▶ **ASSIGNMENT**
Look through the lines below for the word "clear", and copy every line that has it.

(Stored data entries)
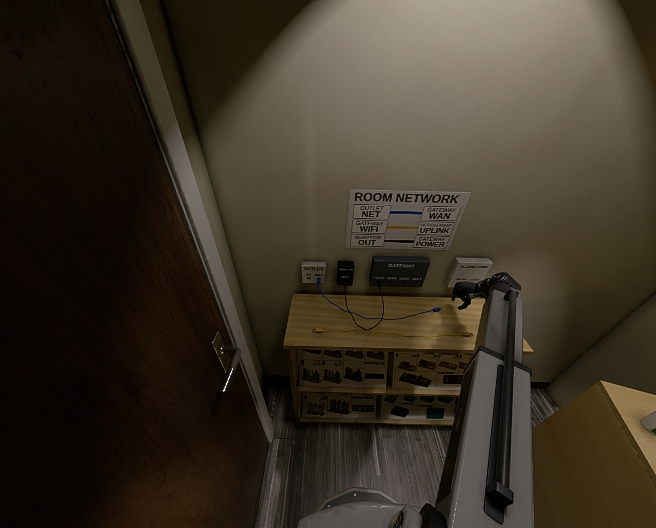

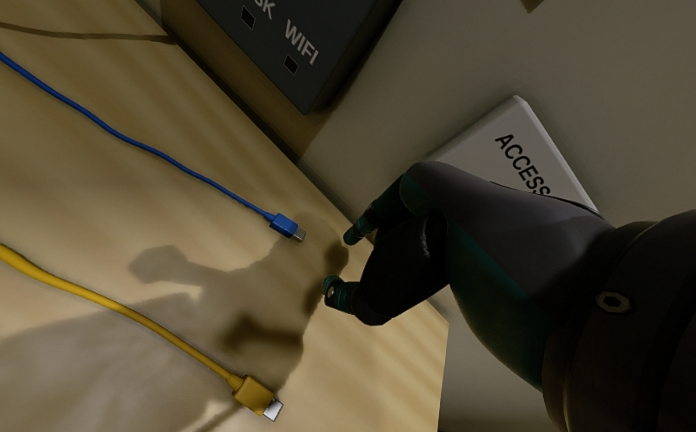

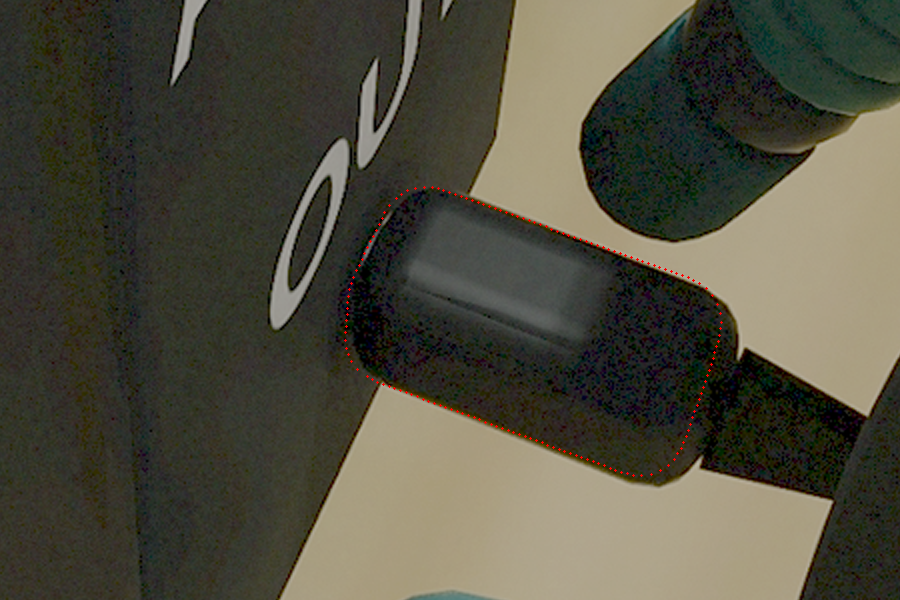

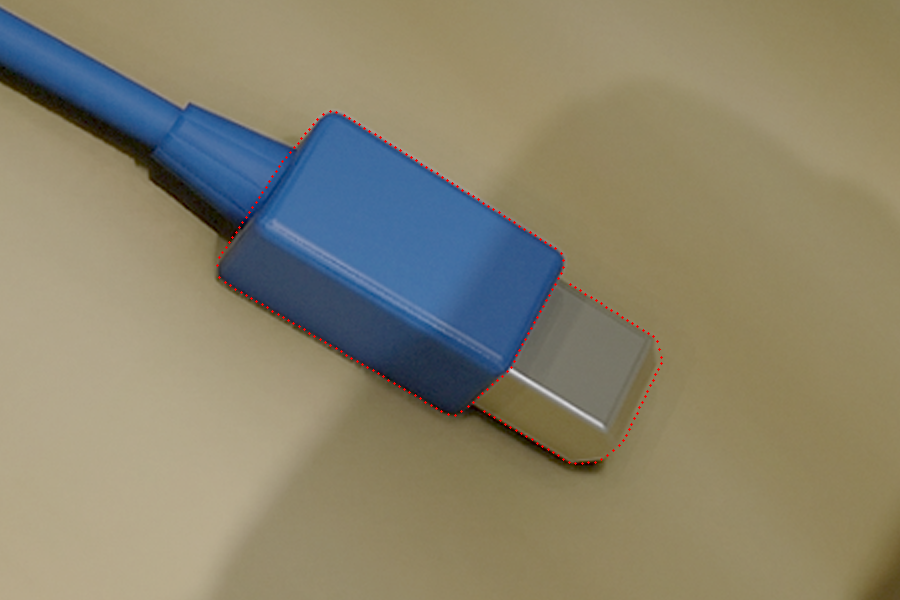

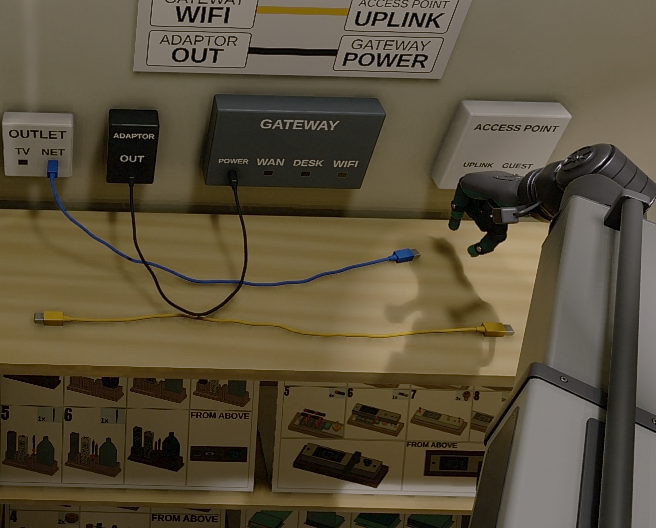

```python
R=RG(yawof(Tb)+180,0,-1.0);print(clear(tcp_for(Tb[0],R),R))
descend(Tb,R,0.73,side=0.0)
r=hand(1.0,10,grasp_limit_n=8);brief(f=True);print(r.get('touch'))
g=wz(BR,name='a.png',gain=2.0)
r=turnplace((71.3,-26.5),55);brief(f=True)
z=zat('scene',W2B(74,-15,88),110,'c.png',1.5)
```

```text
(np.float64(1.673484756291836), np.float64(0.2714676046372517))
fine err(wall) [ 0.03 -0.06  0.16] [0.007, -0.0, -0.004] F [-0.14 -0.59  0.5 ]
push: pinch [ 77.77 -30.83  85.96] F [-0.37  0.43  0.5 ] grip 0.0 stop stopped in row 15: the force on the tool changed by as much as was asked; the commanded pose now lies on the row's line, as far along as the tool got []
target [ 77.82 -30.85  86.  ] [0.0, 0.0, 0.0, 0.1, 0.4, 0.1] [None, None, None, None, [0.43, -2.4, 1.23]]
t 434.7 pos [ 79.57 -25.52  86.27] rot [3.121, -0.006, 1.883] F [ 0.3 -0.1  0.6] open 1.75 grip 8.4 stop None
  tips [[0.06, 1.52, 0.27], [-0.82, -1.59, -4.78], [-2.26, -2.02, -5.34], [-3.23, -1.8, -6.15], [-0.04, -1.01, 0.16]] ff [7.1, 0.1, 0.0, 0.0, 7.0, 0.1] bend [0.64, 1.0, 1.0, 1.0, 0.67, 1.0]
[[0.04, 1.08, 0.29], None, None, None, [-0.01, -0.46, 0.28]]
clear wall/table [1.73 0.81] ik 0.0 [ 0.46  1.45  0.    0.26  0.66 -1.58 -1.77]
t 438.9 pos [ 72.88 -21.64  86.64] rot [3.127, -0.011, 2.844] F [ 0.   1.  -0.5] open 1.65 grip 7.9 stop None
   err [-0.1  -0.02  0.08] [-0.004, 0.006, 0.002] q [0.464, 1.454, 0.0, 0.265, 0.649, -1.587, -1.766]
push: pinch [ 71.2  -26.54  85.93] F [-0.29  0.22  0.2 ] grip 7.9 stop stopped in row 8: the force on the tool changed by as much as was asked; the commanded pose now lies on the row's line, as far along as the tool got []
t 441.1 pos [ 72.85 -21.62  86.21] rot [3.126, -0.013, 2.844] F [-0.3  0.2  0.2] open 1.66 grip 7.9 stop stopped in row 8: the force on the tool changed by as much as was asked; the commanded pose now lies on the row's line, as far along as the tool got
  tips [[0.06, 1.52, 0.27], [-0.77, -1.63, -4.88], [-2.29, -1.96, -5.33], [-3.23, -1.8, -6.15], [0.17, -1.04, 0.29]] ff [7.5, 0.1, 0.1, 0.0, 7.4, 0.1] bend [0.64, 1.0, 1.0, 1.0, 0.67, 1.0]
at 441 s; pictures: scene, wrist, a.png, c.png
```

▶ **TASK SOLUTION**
R=RG(yawof(Tb)+180,0,-1.0);print(clear(tcp_for(Tb[0],R),R))
clear wall/table [1.73 0.81] ik 0.0 [ 0.46  1.45  0.    0.26  0.66 -1.58 -1.77]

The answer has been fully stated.